1. => screening alone: For all actively managed listed equities (in funds & mandates) we systematicly exclude controversial weapons
2. => screening alone & integration strategy: For all actively managed equity funds we systematicly exclude controversial weapons and integrate ESG-Data (such as general ESG-Scores, Carbon Footprint, Reputational Risks or Governence Issues and so on)
3. => All three strategies combined: For all sustainable products: In order to define the range of sustainable products, the analysts apply a selection of very stringent exclusion criteria. The application of the exclusion criteria is followed by a sector analysis: The aim is to extract those companies in their respective industries and regions that set an example by excelling at taking responsible actions in terms of environmental protection, social and governance issues. The sector analysis is followed by a fundamental stock analysis with a strong focus on companies with a high sustainability impact.
Details combination of ESG incorporation strategies:
2. For all actively managed equity products
First goal: We want to avoid investing in companies which have an unfavourable risk-return-profile, due to material ESG risks not yet (well) reflected in the valuation. We strive to identify potential risks to shareholders which could disrupt the share price.
How? The in-house ESG research team provides a database and a template which allows PM/Analysts to calculate the ESG indicator (ESG-I) for each company of the MSCI AC World Index and displays it graphically. The ESG indicator and its sub-scores in the environmental, social and governance field are ranked on a scale from one to ten and illustrated by colours from green (i.e. good) to red (i.e. bad). The scores rank a company within its global peer group industry (GICS level 3). When addressing the ESG issues, PM/Analysts are required to discuss the potential impact on valuation with the different ESG analysts to better understand whether the ESG issues are sufficiently reflected in the share price. These ESG issues are mostly sector relevant and should be addressed during an interaction with company and/or broker/analyst.
Second goal: We want to improve our understanding of the key economic drivers of each industry by addressing the key ESG challenges per industry.
How? Every analyst/PM gets an input based on industry specific ESG criteria in order to be able to define the relevant and material industry drivers. For successful investing it is imperative to understand the key economic drivers of each industry. In order to understand them, it is crucial to know if an industry is faced with severe ESG challenges (risk view). Within the quality assessment of the companies IAEN will provide for every industry the most material ESG criteria (so-called ESG KPI’s). The KPI’s are highlighted on the ESG template along with the connected material ESG questions which should be used when engaging with companies. The ESG KPI’s are presented and updated (if necessary) to the analysts/PM’s within the framework of the industry review meetings taking place regularly.
Comprehensive Publication of ESG-Integration in listed equities (German): https://www.zkb.ch/media/dok/corporate/nachhaltigkeit/fokus-nachhaltigkeit-2016-07.pdf
3. Details Sustainable products:
Focus on a high "sustainable impact"
In order to define the range of sustainable products, the analysts apply a selection of very stringent exclusion criteria. The ex-ante exclusion criteria make sure that our clients do not invest in companies that contribute to the world’s most serious environmental problems and social risks. Further problem areas such as the compliance ILO principles are reviewed in the analysis and monitored constantly and companies breaching standards are excluded ex-post.

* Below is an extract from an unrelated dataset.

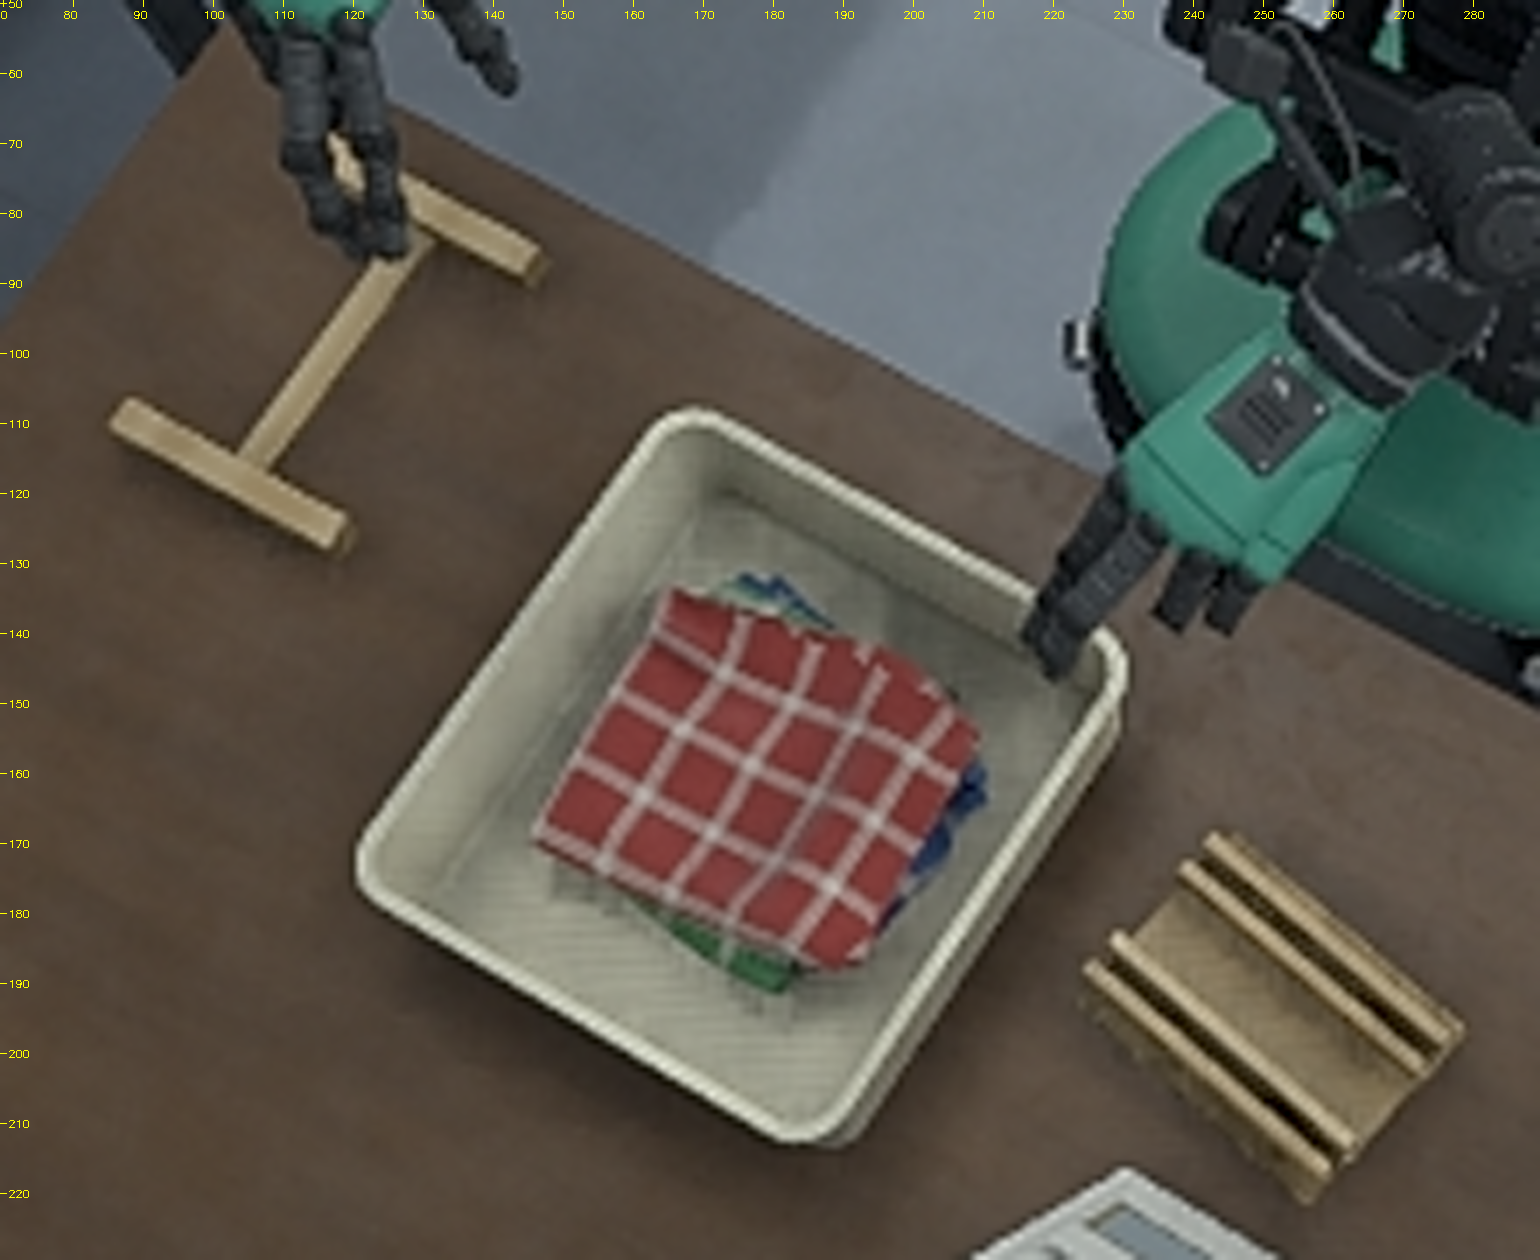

Ex-ante exclusion criteria: => Anthropogenic climate change – Extraction of fossil fuels – Operation of fossil-fuel power stations – Production of cars and aircrafts - Airlines => Endangerment of the Earth's atmosphere – Production of substances that deplete the ozone layer => Loss of biodiversity – not sustainable forestry – not sustainable fishery and fish farming – not sustainable palm-oil plantations – Genetic engineering => Threat to society and health – Nuclear energy – Production of arms and war material – Production of tobacco and smoking – Exploitative child labour.
The application of the exclusion criteria is followed by a sector analysis: The aim is to extract those companies in their respective industries and regions that set an example by excelling at taking responsible actions in terms of environmental protection, social and governance issues. The selection of is based on a multi-step process. The quantitative analysis compares roughly 50 environmental, social and corporate governance indicators. The data is obtained from specialized providers (such as Asset4, Trucost, MSCI ESG Research & Governance Metrics or RepRisk). Then, we carry out a qualitative product and sector analysis, which is mainly built on the know-how, experience and industry-specific knowledge of our analysts.
The sector analysis is followed by a fundamental stock analysis with a strong focus on companies with a high "sustainability impact". The following investment opportunities were defined: Energy: Renewable energy, energy efficiency. Sustainable Mobility: Public transport, Individual transport. Knowledge: Education/Research, Interlinking. Health: Access to basic health supply, Preservation of health. Finance: Access to financial services, Financial infrastructure. Resources: Efficient use of water, resource efficiency.
We offer products on single topics (e.g. water, resource eficency, energy efficency, sustainable mobility, climate change, wind, solar...) as well as a multi thematic funds.